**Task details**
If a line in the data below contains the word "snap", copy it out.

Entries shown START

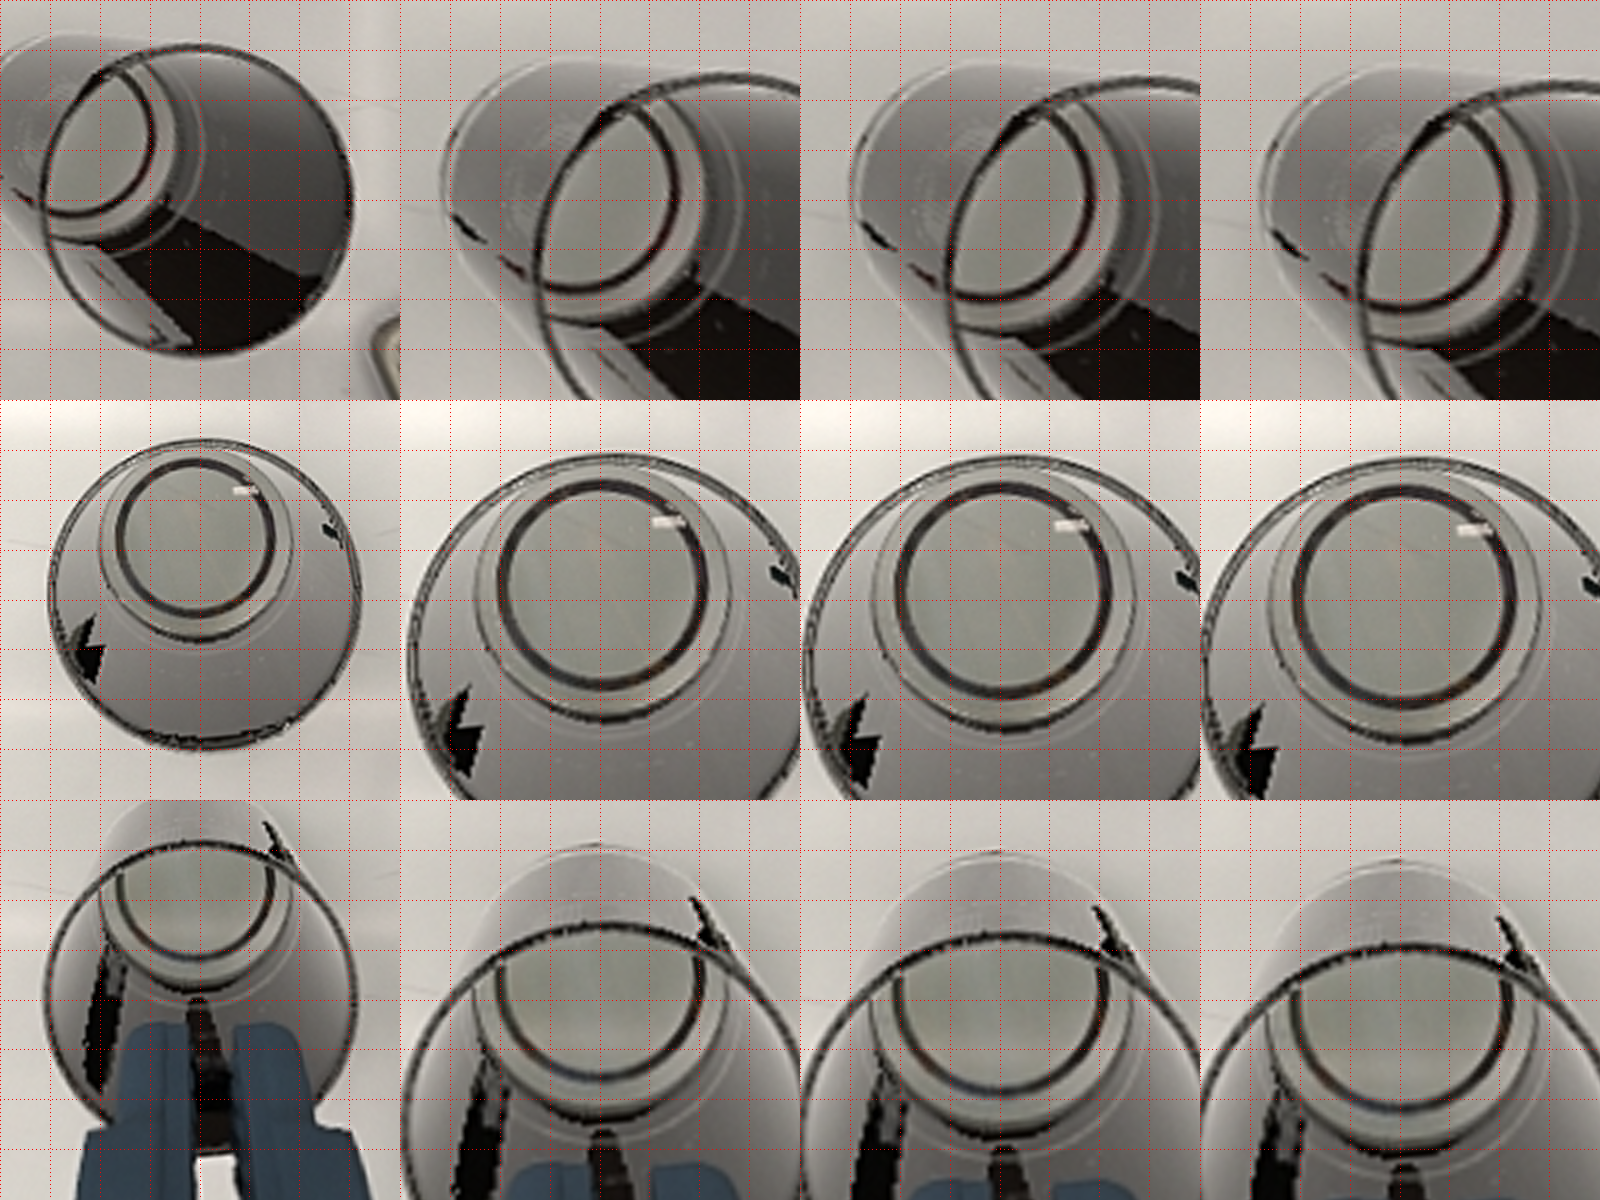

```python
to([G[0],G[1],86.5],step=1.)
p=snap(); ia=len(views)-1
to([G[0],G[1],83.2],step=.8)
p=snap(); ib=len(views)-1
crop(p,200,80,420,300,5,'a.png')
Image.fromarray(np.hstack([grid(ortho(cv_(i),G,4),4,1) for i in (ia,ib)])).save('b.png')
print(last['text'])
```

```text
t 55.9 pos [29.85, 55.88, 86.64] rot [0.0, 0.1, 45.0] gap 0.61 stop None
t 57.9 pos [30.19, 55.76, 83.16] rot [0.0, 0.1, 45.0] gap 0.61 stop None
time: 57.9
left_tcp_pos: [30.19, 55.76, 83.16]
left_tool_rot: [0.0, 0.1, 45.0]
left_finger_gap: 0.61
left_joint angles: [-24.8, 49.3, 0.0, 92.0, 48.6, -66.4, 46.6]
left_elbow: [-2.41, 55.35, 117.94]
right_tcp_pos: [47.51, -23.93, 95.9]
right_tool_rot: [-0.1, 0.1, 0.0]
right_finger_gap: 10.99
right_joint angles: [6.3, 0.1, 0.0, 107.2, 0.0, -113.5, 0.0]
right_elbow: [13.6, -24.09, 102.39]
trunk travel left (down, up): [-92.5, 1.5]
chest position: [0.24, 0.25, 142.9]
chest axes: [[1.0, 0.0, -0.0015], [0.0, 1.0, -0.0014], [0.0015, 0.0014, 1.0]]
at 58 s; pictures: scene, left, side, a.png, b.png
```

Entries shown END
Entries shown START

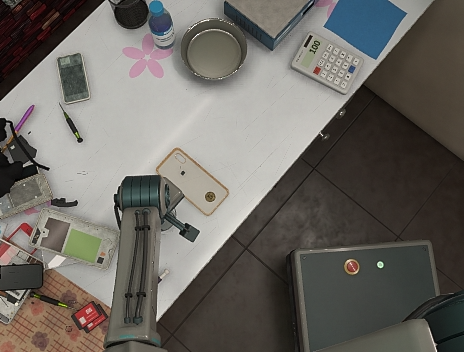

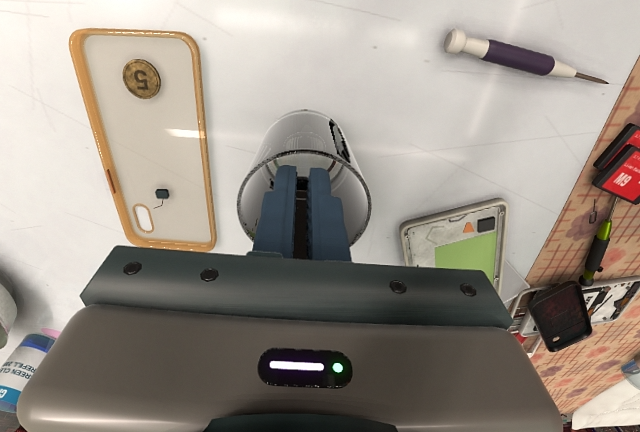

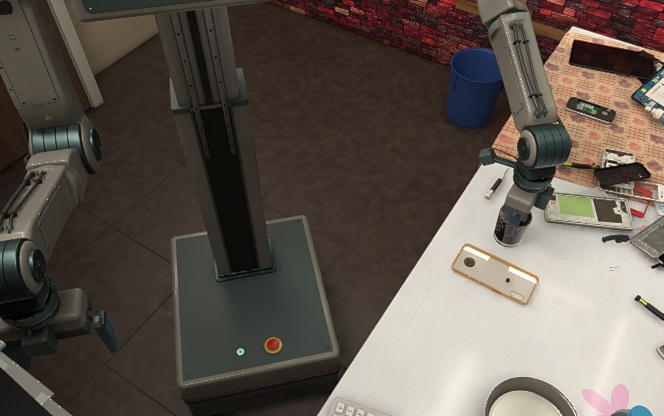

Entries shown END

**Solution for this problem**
p=snap(); ia=len(views)-1
p=snap(); ib=len(views)-1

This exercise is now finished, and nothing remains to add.